Literary Shelf

Salman Rushdie’s Shalimar The Clown

A Triology of Innocence, Betrayal and New Beginning

Post colonialism or Postmodernism is the term of reference that has been used to describe and dissect critically the New Literatures of the world. Post colonialism is but a legacy of our colonial past, a legacy of the subjugation and dominance of the colonized by the colonizer that gave way to de-colonization after the Second World War. The term ‘post colonialism’ is subject to various connotations, however to understand the concept in terms of literary practice it can be referred to as, “… different forms of representations, reading practices and values.” (Rai, 2005:1)

Postmodernism is a concept that can be referred to as the direct outcome of this modern Postcolonial world, a world that has been witness to mass migration, cross-cultural encounter and the amalgamation of various cultures, into a hybrid multicultural society. This has resulted as Rushdie says in The Moor’s Last Sigh, “That most profound of our needs, to our need for flowing together, for putting an end to frontiers, for the dropping of the boundaries of the self.” (Rushdie, 2006:433)

This postcolonial, postmodern world is one where myriad worlds and experiences flow, seeping into each other as there are no boundaries or barriers anymore. Today the world is a globalised world where borders have ceased to exist. All concepts of conventionality and rules are broken, and new ones created to give expression to this new phenomenon of rule breaking and free world. Art and literature of this modern world also reflects this trend as is evident in the fiction of Salman Rushdie.

Salman Rushdie is an eminent postmodernist. A pioneer in the field of Indian English Diasporic Literature, Rushdie’s fiction accurately portrays the complex and confusing postcolonial, postmodern world. All his novels represent his interpretation of history and the world, and their influence on life and society.

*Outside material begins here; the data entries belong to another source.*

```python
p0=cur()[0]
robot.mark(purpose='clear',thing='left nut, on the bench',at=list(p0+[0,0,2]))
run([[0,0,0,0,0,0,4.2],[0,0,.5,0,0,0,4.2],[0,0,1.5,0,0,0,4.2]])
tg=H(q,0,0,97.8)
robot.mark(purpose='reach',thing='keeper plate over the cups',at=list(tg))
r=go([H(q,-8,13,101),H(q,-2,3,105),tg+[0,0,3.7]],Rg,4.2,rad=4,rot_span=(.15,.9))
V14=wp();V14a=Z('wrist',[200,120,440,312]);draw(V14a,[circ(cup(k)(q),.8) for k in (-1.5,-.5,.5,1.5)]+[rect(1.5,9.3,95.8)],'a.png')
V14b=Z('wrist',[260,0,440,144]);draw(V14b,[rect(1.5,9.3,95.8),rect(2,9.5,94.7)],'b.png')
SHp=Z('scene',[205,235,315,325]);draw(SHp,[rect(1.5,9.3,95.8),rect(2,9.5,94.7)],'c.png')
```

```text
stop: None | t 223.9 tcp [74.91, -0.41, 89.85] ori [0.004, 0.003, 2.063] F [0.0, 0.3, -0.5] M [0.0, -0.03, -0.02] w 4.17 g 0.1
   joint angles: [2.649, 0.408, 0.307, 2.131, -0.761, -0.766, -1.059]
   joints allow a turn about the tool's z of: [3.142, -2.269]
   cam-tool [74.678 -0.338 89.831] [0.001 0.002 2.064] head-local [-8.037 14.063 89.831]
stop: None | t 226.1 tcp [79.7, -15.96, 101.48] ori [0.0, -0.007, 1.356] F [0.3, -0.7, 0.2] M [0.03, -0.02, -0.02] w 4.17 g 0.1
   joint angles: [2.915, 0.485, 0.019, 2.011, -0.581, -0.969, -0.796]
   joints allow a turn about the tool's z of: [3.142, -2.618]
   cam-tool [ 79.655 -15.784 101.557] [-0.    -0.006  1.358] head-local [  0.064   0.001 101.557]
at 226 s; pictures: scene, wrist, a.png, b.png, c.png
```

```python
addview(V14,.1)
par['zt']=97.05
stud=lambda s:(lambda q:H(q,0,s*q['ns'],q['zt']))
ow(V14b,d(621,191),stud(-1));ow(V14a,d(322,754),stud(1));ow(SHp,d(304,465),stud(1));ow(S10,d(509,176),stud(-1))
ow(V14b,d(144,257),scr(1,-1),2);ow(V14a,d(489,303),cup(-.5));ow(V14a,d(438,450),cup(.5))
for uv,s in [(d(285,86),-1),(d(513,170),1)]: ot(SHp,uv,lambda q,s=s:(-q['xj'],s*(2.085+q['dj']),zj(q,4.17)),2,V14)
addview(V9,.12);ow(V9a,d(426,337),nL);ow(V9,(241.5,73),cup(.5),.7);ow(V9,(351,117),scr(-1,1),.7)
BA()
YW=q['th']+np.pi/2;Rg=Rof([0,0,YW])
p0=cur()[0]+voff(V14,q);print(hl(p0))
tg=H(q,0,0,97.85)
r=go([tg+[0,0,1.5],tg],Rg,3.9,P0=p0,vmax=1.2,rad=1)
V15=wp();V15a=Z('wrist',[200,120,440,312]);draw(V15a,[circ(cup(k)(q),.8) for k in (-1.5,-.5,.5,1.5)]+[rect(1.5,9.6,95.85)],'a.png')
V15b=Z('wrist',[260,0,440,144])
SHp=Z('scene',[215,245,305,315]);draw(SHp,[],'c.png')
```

A postmodern novelist that he is, Rushdie reflects the rebellion from conventionality. Like most postmodern writers his fiction too has a touch of unreality and vastness that is needed to project contemporary reality, a reality devoid of borders.

In his latest novel, Shalimar the Clown (Rushdie, 2005), he voices this concept of a borderless world and its implications:

Everywhere was now a part of everywhere else. Russia, America, London, Kashmir. Our lives, our stories, flowed into one another’s, were no longer our own, individual, discrete. This unsettled people. There were collisions and explosions. The world was no longer calm. (37)

So even the idyllic setting of a small remote village of Kashmir is not immune to this effect of different worlds colliding, exploding and unsettling its social and cultural fabric, its identity as well as the identity of its people. 

The novel is an ode to the simple, idyllic life of the valley, the land of Rushdie’s roots, a land of eternal beauty and charm, that, “… as lost…like paradise, …Kashmir, in a time before memory.” (4) Portrayed as the ideal world with its unique way of life, its ‘Kashmiriyat’, where differences and divisions were non-existent; a world untouched by hatred and communalism.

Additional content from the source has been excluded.